EBP is the deliberate use of current and proven scientific medication data to diagnose and treat patients. Medical students use the EBP principle to understand patients’ problems, compare or determine suitable interventions, and evaluate the treatment outcomes. This treatment approach emphasizes the use of clinical experience instinct. Since the modern EBP curriculum uses proven treatment concepts to develop a suitable anesthesia program, educators should ensure students hone critical synthesis and comprehension of existing databases.
The modern EBP journal club helps students choose suitable anesthesia programs. According to Pellegrini (2006), many clinical faculties resist changes that EBP introduces because they fear the programs may overlook their experience and intuition. However, the EBP journal club discusses and rates all relevant evidence that can improve any medical training course.

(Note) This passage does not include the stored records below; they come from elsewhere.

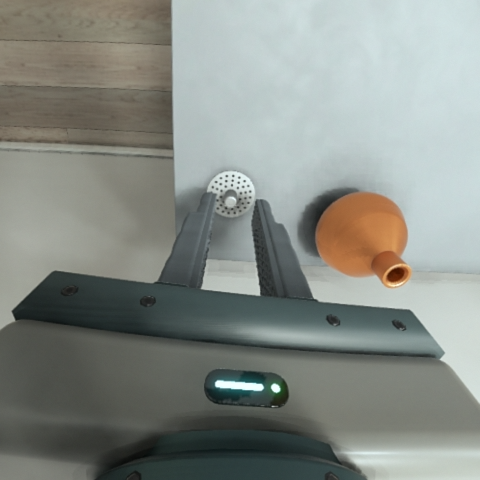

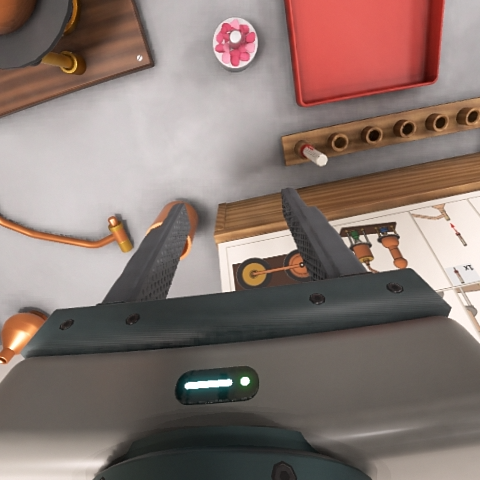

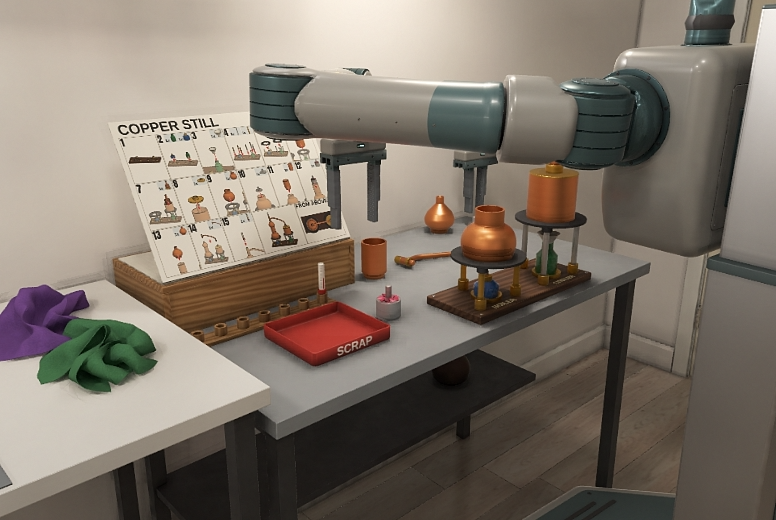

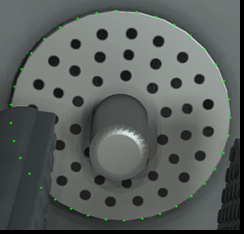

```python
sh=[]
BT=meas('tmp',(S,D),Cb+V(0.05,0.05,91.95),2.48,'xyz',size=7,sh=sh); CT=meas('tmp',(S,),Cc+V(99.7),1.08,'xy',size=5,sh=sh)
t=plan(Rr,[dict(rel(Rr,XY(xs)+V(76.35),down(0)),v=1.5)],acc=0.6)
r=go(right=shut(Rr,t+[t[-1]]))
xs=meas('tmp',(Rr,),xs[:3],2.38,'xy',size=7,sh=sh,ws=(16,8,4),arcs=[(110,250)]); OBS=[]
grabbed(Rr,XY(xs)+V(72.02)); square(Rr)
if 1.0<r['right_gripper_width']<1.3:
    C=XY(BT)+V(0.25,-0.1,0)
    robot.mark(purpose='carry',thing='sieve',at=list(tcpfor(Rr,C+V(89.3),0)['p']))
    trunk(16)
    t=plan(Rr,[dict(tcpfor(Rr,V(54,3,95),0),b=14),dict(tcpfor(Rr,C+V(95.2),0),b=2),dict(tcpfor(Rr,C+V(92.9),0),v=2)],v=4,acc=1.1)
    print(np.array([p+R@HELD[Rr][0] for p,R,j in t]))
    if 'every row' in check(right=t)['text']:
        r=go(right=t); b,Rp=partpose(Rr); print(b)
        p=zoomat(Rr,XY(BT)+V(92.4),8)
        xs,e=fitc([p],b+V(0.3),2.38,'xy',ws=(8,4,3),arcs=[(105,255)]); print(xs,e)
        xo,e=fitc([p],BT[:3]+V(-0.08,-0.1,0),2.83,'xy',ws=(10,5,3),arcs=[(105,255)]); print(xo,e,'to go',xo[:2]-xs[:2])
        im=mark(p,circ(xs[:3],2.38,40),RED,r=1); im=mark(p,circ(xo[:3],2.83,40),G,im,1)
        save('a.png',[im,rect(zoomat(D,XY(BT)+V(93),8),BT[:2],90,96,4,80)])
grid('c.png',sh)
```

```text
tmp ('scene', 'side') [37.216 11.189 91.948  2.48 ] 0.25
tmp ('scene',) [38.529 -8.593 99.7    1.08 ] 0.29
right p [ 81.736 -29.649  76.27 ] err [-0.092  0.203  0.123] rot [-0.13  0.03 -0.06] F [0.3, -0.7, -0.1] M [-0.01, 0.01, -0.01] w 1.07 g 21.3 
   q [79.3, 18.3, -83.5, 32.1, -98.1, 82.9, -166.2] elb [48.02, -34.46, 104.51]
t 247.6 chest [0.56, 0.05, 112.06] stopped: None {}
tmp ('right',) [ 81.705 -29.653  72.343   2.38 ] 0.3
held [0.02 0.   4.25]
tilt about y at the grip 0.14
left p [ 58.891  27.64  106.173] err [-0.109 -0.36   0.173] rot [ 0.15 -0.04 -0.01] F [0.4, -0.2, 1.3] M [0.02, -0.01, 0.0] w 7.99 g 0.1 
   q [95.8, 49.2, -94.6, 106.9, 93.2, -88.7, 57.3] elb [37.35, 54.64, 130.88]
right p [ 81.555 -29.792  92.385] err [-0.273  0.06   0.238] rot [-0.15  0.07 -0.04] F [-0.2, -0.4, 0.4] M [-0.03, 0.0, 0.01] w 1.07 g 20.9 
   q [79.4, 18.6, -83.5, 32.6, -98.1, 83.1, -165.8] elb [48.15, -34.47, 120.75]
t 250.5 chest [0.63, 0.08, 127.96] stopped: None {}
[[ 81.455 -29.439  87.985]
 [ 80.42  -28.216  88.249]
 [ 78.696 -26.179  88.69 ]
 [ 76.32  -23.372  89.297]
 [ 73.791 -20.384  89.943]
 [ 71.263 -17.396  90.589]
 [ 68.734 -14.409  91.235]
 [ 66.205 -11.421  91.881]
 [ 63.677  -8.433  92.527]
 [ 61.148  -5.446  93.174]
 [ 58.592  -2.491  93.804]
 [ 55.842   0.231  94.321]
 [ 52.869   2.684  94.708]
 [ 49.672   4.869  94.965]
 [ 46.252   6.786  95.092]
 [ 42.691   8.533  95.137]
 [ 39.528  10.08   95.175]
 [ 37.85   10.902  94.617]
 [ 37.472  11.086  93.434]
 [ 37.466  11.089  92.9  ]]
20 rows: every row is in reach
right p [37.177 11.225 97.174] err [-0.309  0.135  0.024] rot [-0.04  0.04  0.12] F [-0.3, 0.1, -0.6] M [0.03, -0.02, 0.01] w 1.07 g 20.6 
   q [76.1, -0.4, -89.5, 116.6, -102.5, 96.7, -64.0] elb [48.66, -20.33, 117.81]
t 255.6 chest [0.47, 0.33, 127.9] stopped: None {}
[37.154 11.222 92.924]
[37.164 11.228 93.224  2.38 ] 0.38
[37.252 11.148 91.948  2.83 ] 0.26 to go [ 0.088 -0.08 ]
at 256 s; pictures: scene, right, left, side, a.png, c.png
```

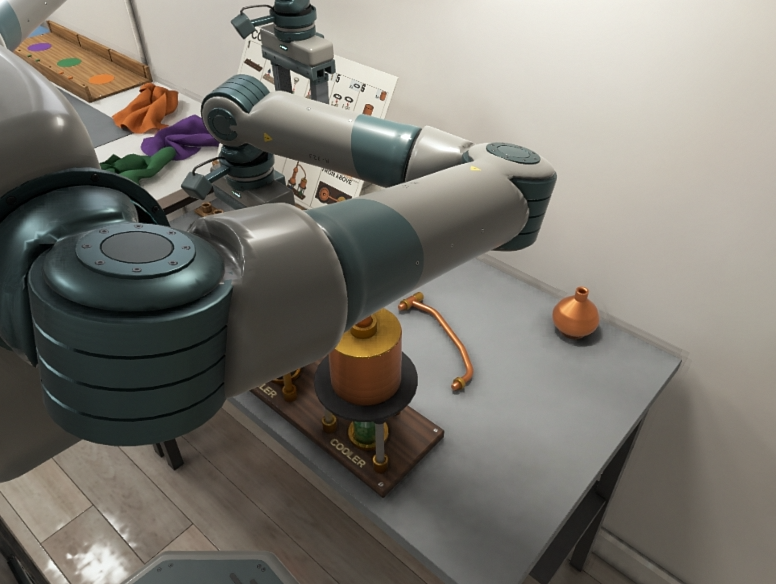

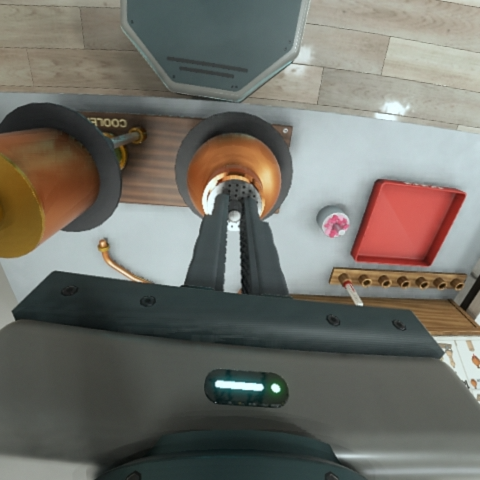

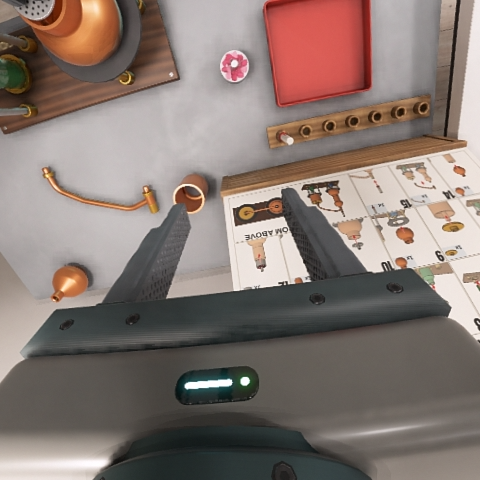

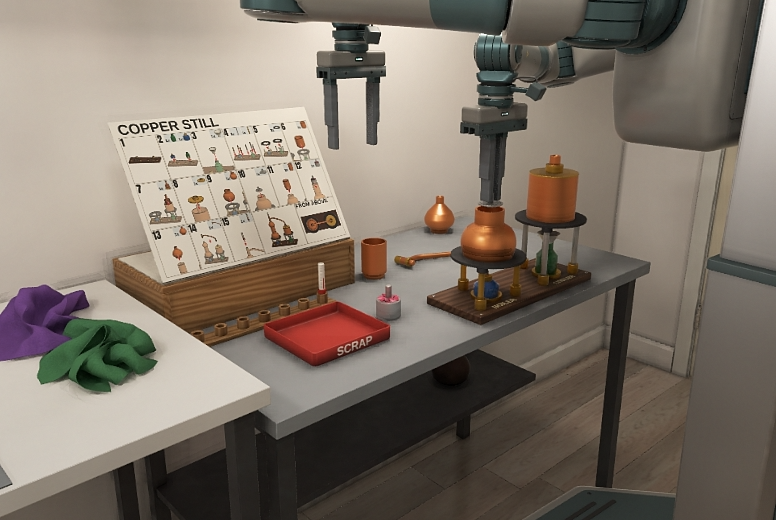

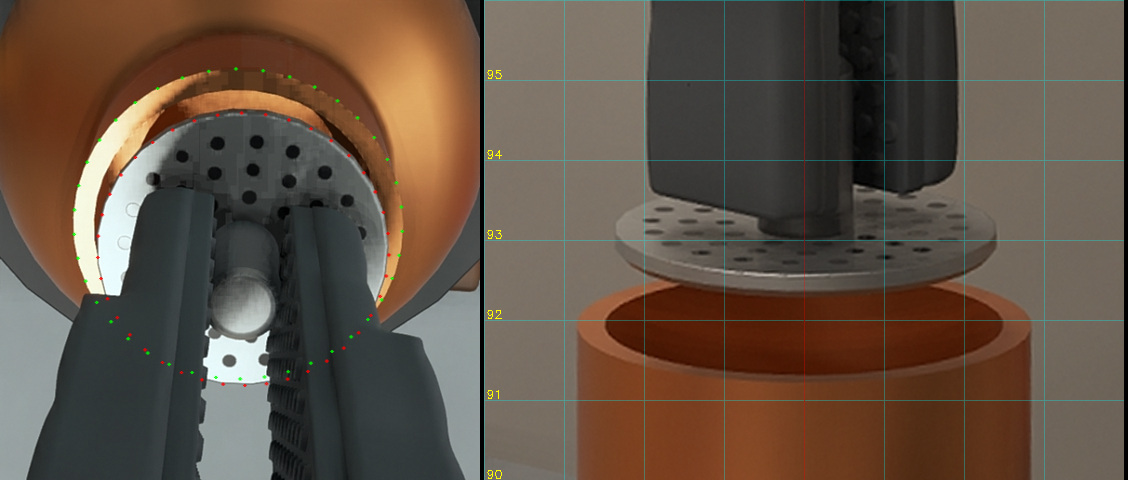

The club also evaluates previous changes necessitated by past journal club meetings and the effect the modifications had on medical practice. A well-structured journal club features three essential aspects. First, it uses a case presentation system to generate questions that the participants discuss. The topic questions come from different sources, such as clinical situations, mortality, and case conferences. The second phase involves a review of studies that are relevant to the questions the club is discussing. The EBP journal club follows rigorous guidelines to identify valid studies. Finally, the anesthesia faculty administrators help students recognize crucial clinical questions, execute clinical practice changes, and share the workload (Pellegrini, 2006). Therefore, the current EBP journal club helps improve anesthesia programs by aiding medical students to analyze clinical questions and apply clinical practices.
Overall, the present-day EBP curriculum adopts and polishes verified medical concepts to develop an excellent anesthesia program that allows learners to acquire detailed synthesis and understanding of existing medical research records. Unlike the outdated journal club, which evaluates one or two relevant articles, the present EBP journal club discusses and grades evidence from various medication programs. The cases discussed in the journal clubs follow predetermined guidelines and stringent faculty supervision to ensure that learners adopt only beneficial treatment programs.
Reference
Pellegrini, J. E. (2006). Using evidence-based practice in nurse anesthesia programs. American Association of Nurse Anesthetists Journal, 74(4), 269-273.